Johannesburg, per gli amici Jo’burg, per le popolazioni Zulu e Xhosa eGoli (città dell’oro) per Eddy Grant Jo’anna a cui chiedeva speranza, era una metropoli che nella sua area metropolitana contava circa due milioni di abitanti.
La città si trovava su un altipiano a circa 1700 metri sul livello del mare, il clima era mite in inverno (in casa non avevamo termosifoni, solo stufe elettriche) e piovoso ma senza afa in estate. La città non presentava dislivelli come quelli di San Francisco ma nel suo piccolo capitava di doversi muovere in salita o in discesa per raggiungere i luoghi. Di tanto in tanto spuntavano delle colline visibilmente artificiali formate dai detriti degli scavi minerari. Il colore predominante era il giallo ocra del veld, intervallato dal verde dei giardini e dal lilla delle jacarande. In contrasto a più o meno ogni storia che si è sempre saputa sul dove venivano fondate le città, a Johannesburg non c’era acqua, l’unico fiume che scorreva era quello dell’oro.
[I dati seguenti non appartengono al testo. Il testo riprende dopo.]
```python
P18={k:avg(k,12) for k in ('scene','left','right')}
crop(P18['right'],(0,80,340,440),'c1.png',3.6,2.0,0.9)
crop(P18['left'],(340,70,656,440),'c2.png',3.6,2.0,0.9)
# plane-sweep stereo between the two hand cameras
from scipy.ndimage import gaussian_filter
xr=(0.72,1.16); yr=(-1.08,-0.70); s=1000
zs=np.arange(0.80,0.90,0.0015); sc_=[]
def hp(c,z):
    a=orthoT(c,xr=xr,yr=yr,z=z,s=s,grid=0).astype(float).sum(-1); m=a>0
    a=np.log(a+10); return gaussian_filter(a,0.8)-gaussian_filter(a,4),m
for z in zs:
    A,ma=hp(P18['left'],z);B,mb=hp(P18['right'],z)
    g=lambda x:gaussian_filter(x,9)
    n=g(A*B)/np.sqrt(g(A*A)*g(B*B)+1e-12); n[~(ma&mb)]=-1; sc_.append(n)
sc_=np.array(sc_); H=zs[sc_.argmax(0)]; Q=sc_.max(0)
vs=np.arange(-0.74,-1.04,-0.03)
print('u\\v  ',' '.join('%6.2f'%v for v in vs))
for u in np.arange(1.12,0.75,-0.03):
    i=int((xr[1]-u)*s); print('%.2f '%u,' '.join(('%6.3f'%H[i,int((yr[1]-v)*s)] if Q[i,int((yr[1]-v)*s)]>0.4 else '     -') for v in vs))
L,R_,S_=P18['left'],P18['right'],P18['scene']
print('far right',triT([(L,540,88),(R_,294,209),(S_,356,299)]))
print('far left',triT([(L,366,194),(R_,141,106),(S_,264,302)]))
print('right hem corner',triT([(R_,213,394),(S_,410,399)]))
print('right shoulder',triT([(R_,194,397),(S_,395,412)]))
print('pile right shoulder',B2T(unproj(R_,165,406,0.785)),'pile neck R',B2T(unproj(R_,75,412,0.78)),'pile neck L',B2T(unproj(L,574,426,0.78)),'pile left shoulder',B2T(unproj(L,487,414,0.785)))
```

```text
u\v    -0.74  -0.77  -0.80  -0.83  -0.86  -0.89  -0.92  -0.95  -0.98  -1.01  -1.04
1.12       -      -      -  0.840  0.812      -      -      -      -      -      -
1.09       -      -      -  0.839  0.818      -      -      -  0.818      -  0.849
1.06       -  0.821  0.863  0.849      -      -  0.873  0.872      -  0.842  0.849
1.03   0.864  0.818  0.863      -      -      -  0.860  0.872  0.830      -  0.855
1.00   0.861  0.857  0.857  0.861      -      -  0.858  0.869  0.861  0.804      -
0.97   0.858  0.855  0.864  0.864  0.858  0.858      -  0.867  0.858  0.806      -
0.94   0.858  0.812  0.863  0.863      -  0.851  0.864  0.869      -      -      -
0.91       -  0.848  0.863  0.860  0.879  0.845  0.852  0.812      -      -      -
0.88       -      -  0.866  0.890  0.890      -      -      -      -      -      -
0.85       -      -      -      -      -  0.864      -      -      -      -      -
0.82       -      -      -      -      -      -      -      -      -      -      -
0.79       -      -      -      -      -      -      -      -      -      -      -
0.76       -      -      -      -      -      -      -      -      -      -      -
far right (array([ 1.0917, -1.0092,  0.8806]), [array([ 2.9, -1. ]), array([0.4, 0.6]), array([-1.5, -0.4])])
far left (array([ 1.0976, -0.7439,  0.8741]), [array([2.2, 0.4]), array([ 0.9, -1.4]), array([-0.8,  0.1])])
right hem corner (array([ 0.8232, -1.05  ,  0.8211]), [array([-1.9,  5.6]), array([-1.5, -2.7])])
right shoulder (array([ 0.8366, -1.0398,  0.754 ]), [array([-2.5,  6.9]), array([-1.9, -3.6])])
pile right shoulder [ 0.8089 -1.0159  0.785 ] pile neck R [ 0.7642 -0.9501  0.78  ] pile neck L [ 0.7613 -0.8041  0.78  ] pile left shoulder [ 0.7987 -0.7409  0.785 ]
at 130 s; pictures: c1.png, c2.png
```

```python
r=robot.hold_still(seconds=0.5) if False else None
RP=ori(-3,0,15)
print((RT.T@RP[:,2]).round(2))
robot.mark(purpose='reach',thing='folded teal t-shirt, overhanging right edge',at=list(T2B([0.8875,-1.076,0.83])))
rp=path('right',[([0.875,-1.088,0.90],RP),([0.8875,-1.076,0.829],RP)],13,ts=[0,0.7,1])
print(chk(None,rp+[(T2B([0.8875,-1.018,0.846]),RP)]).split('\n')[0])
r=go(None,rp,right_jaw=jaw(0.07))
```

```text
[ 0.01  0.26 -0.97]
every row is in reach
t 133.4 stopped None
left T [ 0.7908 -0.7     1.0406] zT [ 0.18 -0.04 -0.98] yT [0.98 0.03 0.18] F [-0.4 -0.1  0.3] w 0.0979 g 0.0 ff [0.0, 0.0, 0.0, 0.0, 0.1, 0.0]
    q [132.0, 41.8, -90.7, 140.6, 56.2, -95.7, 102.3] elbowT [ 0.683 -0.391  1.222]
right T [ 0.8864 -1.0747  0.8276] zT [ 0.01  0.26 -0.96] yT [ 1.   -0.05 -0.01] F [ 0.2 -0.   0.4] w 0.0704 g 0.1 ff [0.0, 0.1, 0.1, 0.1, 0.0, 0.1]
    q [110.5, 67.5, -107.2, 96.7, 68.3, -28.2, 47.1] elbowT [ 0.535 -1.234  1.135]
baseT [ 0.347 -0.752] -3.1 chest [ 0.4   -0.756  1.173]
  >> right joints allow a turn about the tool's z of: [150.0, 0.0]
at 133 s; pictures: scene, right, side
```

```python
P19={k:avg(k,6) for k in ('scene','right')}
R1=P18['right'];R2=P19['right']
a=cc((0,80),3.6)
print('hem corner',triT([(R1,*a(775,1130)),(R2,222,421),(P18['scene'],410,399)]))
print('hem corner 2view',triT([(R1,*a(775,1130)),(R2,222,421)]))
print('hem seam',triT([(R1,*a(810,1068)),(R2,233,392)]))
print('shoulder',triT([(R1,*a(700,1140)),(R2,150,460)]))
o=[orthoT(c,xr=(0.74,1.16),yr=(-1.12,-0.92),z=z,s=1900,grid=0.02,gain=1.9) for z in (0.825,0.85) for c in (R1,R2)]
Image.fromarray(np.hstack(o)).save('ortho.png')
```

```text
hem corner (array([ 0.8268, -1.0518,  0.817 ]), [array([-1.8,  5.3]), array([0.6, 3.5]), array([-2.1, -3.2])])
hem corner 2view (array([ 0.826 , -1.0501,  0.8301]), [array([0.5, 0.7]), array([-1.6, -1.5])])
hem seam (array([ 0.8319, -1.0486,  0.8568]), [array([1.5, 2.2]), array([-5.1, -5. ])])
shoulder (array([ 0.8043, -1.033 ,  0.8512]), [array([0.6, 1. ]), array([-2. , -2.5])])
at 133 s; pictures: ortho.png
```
Il quartiere in cui abitavamo noi, Kensington, era un quartiere residenziale in una zona generalmente multietnica della città. Vivevamo quasi in cima al dislivello ma per raggiungere il supermercato più vicino dovevamo fare poche centinaia di metri in salita per raggiungere la Spar di Roberts Avenue. In discesa, oltre alle case delle mie amiche Jenny, Susan e Carolien, si trovava un grosso viale su cui si affacciava un ferramenta di cui ho ricordo sostanzialmente perché era gestito da italiani. Sempre in discesa andavamo per raggiungere Ellis Park e la sua piscina olimpionica.

Roberts Avenue era la grande direttrice della mia vita sudafricana: c’era la mia scuola, c’era il supermercato, proseguendo verso est c’era Rhodes Park. Il parco si trovava a distanza di cammino ma generalmente con mia mamma andavamo con i cosiddetti combi, dei pulmini che facevano un servizio a metà tra il taxi e il bus usati principalmente dalla comunità africana. In pratica ci si metteva sul ciglio della strada e si facevano dei cenni quando si vedeva arrivare il pulmino. Se c’era posto a bordo si fermava e l’autista ti lasciava dove chiedevi tu, come un taxi, pagando una tariffa proporzionata al tragitto. Non so se fosse così specifico nella fermata, di fatto noi lo usavamo per poche centinaia di metri lungo una direttrice, pertanto ci lasciava esattamente dove richiedevamo. Un’altra caratteristica dei combi è che la guida degli autisti era tutt’altro che compassata.
Rhodes Park era uno di quei parchi molto inglesi, verdi, con un laghetto, dei giochi per bambini, dei campi da tennis e una piscina. I campi da tennis e la piscina erano a pagamento ma tutto il resto era aperto ed è stato da noi frequentato in molteplici occasioni.

Quando percorrevamo Roberts Avenue in macchina, invece, con una sola ulteriore svolta oltre alla naturale curvatura della strada in dirittura di arrivo, si giungeva a Eastgate ossia il paradiso del bambino consumista.